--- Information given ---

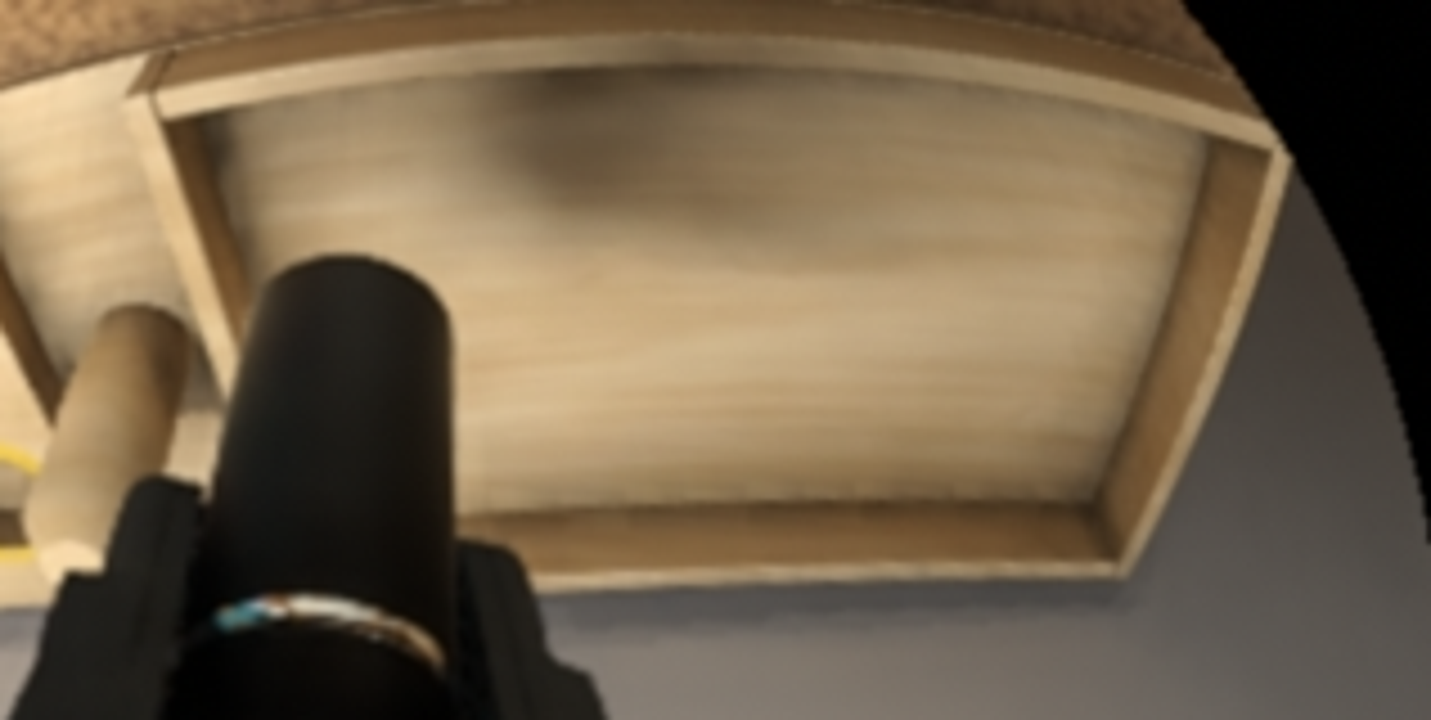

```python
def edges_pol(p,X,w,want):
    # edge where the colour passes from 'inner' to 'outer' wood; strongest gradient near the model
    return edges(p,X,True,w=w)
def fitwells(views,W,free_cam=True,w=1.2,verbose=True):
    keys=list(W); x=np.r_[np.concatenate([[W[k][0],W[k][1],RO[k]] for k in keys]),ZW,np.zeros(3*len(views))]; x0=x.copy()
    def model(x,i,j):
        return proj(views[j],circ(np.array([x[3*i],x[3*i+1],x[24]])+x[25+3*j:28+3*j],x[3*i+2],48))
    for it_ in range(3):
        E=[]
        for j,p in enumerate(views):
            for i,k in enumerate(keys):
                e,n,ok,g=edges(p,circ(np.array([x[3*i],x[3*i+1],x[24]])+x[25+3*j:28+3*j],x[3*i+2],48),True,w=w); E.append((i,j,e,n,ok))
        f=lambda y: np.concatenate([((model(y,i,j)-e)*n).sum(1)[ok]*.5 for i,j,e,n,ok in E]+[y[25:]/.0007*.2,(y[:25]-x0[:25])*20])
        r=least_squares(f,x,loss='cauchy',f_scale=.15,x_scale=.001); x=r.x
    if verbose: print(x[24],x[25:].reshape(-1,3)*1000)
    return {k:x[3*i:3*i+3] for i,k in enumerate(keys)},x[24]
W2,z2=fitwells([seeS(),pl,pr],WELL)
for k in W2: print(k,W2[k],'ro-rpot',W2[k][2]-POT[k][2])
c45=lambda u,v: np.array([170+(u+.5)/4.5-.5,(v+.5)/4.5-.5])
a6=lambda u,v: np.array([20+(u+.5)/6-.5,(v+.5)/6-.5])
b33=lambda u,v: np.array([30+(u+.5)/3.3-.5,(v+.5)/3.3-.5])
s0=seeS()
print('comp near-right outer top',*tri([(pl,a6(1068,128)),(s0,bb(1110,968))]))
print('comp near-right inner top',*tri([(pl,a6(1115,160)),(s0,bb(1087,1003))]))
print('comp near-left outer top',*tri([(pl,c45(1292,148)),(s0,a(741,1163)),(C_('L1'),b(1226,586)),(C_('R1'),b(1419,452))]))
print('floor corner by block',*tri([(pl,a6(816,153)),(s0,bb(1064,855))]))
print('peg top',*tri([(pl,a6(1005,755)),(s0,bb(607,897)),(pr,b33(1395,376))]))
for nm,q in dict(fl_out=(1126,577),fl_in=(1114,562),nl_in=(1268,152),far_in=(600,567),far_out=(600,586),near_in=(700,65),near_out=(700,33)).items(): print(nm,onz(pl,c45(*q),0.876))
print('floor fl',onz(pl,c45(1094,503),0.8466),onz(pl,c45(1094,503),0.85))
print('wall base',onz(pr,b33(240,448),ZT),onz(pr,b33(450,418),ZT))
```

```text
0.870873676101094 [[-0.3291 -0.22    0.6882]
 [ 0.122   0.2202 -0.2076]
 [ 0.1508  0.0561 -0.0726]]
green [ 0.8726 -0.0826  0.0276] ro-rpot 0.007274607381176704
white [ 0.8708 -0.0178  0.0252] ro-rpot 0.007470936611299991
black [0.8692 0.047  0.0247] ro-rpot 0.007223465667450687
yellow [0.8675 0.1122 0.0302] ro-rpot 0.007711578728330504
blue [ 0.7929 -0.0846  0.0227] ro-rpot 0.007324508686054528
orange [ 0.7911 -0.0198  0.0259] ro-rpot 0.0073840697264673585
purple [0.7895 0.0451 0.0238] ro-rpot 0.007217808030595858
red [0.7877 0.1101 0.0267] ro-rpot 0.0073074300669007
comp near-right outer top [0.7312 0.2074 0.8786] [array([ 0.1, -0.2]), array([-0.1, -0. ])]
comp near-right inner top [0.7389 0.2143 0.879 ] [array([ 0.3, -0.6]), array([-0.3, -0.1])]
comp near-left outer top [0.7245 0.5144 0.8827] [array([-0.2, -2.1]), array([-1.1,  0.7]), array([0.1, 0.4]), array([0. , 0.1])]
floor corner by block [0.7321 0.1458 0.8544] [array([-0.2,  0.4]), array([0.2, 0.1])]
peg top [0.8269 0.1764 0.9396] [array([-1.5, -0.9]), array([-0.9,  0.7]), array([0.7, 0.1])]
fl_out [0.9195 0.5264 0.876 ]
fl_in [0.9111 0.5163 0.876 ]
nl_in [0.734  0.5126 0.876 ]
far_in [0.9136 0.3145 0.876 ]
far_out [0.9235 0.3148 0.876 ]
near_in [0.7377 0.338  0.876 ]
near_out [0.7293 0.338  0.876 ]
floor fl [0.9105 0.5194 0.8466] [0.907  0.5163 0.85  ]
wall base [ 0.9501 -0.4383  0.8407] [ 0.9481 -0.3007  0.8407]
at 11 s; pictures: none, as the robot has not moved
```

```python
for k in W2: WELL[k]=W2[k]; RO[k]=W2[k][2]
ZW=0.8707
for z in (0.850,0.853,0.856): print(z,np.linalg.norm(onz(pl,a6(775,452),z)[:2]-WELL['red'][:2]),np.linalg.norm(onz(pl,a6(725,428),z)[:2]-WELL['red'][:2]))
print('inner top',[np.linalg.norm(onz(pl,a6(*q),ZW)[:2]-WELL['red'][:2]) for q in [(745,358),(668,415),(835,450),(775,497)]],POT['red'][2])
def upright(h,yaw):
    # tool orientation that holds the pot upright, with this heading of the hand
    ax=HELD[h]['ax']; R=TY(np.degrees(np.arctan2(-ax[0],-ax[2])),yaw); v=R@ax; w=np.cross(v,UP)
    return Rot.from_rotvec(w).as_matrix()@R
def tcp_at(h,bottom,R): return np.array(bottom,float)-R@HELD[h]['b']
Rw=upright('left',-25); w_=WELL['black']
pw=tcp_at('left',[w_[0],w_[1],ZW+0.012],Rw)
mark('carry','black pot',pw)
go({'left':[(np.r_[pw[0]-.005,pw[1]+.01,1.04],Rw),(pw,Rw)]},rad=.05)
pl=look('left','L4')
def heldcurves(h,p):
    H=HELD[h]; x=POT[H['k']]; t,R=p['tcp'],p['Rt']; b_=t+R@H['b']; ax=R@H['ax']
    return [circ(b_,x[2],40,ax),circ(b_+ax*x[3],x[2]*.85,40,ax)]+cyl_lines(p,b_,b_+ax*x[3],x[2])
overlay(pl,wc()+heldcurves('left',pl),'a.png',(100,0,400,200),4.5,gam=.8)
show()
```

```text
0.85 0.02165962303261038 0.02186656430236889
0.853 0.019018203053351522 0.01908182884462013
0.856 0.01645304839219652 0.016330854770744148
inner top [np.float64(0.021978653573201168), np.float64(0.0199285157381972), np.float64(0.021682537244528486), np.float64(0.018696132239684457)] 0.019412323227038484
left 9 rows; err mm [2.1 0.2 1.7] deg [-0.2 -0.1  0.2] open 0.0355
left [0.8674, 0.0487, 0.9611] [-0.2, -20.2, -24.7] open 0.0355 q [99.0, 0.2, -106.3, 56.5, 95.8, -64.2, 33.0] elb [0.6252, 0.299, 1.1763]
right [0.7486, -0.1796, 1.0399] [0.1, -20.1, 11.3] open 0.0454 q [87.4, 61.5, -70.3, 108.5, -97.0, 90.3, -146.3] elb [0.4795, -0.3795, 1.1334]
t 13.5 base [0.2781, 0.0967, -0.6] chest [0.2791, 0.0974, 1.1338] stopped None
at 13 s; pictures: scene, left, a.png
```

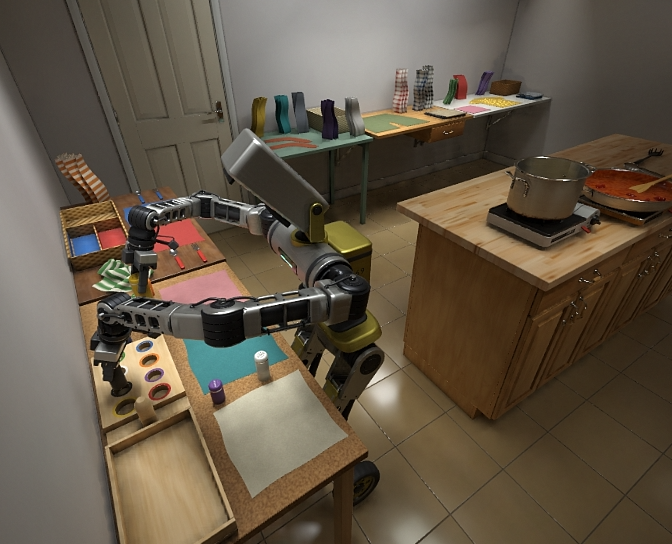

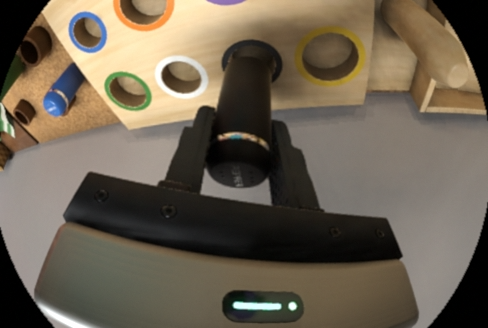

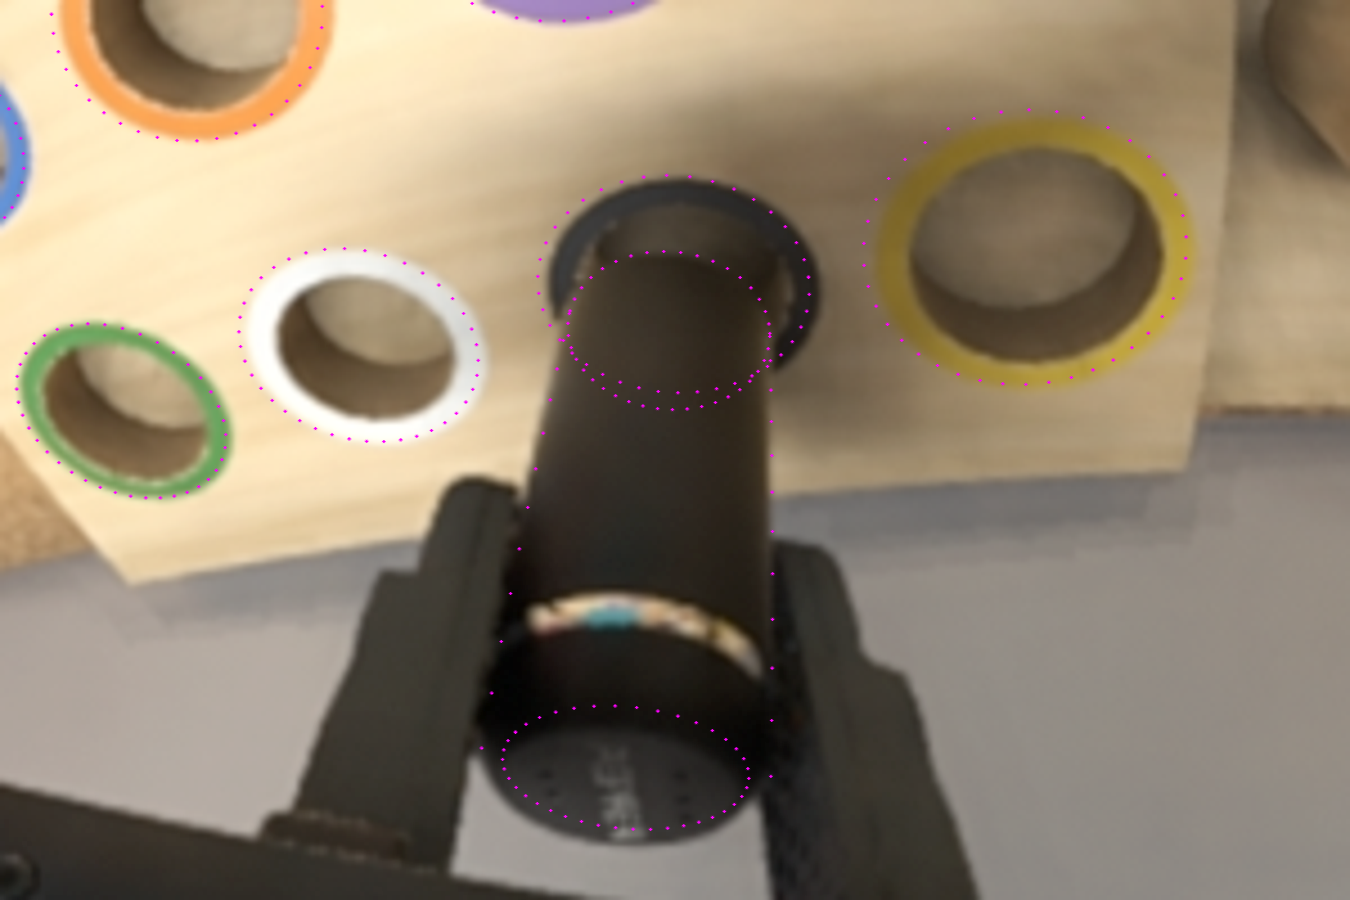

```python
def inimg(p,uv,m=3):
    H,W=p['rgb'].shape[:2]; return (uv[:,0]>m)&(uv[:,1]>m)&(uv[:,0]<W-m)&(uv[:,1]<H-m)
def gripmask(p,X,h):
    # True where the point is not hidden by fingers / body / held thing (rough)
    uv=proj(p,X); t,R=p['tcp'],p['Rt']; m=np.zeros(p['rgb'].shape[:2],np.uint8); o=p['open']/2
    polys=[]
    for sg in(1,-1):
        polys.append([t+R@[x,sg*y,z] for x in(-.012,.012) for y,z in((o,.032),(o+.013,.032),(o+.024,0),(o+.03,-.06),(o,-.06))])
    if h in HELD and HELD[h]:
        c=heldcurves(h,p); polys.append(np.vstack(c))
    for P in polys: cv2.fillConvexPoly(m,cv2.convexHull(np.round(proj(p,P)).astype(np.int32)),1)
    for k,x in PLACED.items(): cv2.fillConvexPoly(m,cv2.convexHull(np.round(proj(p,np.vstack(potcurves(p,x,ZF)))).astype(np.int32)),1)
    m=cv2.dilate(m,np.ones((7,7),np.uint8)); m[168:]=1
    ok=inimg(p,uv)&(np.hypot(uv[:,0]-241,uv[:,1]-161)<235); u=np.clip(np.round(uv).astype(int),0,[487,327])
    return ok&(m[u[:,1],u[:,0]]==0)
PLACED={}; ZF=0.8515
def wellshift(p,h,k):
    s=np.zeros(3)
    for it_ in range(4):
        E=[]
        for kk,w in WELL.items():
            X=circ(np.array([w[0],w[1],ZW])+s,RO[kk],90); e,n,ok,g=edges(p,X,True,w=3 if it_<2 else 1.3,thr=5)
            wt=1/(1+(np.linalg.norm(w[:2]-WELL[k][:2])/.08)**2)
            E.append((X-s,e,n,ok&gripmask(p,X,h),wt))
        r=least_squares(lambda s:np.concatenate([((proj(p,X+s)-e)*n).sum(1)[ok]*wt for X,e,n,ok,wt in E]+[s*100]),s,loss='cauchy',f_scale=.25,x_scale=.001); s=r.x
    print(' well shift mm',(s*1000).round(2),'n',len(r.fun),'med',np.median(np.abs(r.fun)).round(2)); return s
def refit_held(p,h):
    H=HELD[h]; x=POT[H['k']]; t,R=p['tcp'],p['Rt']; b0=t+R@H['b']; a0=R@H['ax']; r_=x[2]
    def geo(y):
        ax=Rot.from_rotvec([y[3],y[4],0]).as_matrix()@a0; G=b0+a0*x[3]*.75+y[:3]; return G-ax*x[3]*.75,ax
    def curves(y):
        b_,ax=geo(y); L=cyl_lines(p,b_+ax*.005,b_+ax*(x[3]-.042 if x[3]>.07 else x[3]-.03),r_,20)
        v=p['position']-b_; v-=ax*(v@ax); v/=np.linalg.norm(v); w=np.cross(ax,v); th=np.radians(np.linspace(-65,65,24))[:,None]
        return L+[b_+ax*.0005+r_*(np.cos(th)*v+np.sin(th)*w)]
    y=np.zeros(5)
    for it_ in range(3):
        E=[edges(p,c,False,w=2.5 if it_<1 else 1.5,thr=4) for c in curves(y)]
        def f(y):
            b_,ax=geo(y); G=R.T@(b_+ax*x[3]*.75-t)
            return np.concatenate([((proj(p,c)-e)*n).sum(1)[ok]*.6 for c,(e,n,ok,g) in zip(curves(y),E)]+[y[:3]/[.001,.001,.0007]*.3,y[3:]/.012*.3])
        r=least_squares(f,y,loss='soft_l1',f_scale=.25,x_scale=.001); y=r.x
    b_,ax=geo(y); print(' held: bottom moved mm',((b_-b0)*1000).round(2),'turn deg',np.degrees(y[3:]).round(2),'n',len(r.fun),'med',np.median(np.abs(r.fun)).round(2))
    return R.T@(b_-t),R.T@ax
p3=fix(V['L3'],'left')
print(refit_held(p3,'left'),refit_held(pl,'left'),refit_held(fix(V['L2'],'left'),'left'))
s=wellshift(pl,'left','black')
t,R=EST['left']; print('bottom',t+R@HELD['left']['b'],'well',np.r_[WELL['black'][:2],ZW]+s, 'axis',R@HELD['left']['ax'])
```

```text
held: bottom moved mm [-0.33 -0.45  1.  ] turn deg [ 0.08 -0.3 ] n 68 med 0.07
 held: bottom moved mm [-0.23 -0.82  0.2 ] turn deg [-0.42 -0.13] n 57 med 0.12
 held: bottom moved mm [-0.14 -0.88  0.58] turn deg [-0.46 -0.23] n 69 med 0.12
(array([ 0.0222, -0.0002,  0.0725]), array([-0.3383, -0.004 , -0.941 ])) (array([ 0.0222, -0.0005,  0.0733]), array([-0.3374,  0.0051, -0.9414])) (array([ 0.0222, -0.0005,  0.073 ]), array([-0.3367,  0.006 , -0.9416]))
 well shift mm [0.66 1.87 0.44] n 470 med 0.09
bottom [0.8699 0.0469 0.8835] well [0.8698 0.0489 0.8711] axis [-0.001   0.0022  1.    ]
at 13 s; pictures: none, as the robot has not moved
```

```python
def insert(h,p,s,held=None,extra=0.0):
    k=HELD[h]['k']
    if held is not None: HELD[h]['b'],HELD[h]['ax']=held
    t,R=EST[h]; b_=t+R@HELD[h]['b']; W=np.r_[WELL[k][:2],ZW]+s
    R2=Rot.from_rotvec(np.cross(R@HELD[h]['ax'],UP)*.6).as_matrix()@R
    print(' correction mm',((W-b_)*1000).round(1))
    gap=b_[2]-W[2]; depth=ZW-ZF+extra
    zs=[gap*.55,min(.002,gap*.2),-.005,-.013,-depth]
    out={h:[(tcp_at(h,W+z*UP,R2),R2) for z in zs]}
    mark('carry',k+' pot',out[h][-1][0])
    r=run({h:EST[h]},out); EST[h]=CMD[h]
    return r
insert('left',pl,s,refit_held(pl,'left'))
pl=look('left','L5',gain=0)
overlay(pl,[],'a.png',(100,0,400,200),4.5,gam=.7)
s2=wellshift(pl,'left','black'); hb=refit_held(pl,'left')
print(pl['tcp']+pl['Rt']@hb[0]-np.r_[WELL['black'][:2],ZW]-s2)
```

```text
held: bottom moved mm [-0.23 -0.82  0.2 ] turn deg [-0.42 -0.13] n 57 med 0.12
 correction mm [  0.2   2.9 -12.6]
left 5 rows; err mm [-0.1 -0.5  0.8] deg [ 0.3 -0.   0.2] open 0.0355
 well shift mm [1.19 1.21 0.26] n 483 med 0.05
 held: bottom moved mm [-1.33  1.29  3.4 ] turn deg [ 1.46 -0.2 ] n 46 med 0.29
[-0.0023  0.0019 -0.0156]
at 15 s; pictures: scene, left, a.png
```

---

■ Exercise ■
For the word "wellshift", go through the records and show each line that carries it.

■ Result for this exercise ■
def wellshift(p,h,k):
s=wellshift(pl,'left','black')
s2=wellshift(pl,'left','black'); hb=refit_held(pl,'left')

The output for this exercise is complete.